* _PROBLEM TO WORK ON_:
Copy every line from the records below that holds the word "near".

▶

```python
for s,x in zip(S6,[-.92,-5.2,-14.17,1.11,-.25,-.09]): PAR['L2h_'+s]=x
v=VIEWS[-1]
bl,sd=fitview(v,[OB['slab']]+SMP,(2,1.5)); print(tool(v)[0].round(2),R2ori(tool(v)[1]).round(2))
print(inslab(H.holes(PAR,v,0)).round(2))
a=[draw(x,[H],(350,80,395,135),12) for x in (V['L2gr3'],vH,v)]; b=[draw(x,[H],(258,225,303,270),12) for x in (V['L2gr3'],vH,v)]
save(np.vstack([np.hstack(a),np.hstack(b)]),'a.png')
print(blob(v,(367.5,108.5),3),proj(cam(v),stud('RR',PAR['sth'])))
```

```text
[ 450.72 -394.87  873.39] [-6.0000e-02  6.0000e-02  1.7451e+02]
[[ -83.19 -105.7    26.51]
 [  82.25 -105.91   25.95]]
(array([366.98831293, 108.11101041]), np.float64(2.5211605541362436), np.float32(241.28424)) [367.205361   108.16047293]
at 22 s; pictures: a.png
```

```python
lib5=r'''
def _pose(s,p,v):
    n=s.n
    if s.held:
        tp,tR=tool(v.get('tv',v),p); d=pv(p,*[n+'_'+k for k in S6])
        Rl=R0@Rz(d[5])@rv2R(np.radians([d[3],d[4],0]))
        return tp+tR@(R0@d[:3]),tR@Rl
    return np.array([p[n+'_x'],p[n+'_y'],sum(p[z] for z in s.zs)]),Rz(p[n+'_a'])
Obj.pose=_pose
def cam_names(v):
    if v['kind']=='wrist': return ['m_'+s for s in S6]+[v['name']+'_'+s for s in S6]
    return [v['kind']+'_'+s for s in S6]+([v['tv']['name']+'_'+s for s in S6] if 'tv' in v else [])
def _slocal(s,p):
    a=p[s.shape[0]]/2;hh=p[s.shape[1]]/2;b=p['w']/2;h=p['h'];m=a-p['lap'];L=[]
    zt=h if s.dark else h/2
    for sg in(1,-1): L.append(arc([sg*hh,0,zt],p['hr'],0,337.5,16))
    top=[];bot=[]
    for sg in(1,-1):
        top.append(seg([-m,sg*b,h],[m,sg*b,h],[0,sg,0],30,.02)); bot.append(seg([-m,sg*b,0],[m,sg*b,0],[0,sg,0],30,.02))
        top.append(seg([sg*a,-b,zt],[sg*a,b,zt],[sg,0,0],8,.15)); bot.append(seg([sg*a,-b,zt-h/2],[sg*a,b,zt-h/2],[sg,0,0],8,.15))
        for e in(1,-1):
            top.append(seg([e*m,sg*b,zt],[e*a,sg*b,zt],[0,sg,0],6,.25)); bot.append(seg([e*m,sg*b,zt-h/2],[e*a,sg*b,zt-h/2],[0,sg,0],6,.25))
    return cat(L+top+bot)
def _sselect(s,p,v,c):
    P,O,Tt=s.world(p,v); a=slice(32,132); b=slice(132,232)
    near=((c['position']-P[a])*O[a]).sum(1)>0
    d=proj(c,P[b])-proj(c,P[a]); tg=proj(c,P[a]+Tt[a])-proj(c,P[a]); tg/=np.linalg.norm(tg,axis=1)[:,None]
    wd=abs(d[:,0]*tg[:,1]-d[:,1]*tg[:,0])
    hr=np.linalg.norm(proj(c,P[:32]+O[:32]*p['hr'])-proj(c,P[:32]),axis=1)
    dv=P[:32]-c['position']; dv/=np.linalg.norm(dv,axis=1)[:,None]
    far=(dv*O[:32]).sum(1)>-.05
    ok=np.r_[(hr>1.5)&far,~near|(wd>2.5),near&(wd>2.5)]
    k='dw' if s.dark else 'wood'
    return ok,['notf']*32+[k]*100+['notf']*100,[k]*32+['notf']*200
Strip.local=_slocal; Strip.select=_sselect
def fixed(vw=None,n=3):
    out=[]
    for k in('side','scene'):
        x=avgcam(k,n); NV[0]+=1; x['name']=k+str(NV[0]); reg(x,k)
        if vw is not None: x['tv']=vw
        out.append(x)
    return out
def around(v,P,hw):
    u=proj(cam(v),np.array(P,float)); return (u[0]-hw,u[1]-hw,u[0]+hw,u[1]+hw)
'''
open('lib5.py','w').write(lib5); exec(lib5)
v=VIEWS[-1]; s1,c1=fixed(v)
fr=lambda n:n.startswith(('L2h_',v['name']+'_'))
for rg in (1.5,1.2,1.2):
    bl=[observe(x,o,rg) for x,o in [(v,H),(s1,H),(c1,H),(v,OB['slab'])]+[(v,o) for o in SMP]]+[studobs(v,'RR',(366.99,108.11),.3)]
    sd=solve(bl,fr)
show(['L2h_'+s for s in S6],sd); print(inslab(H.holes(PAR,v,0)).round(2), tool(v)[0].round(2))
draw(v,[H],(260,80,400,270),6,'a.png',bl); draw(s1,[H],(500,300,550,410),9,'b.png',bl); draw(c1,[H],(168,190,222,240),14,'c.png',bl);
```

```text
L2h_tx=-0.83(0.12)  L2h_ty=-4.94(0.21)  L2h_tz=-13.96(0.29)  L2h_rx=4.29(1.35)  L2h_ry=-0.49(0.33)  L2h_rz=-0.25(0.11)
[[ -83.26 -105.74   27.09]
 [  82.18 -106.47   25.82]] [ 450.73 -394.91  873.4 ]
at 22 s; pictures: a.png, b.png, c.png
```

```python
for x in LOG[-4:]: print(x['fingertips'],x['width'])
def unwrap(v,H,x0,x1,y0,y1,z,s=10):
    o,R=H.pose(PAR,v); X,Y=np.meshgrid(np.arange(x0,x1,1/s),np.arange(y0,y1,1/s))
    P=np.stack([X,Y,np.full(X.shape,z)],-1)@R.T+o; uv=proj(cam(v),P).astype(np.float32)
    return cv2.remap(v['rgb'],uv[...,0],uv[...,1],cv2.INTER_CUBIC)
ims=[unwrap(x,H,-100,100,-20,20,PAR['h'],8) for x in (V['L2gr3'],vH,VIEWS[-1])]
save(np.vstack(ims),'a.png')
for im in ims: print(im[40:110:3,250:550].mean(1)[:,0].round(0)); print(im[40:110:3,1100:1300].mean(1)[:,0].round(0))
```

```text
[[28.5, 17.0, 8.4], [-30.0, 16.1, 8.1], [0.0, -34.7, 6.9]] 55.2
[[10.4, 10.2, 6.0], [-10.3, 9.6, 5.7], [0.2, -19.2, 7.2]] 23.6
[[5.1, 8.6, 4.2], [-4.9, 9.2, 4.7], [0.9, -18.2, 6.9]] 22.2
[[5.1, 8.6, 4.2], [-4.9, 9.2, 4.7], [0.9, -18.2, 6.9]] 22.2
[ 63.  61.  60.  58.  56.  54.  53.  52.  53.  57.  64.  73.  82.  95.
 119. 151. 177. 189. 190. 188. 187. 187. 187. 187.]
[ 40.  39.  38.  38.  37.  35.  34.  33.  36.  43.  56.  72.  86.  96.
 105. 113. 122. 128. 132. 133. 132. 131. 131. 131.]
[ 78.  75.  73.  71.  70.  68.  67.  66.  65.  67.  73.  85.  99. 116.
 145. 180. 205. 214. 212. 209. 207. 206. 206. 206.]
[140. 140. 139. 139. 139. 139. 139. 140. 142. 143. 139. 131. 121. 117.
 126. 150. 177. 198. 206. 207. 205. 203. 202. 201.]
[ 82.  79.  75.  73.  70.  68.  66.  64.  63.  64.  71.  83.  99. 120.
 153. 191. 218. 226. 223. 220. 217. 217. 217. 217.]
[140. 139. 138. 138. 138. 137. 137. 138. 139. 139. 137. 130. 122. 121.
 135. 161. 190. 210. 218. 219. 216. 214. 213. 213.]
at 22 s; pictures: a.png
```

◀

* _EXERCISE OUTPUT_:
    near=((c['position']-P[a])*O[a]).sum(1)>0
    ok=np.r_[(hr>1.5)&far,~near|(wd>2.5),near&(wd>2.5)]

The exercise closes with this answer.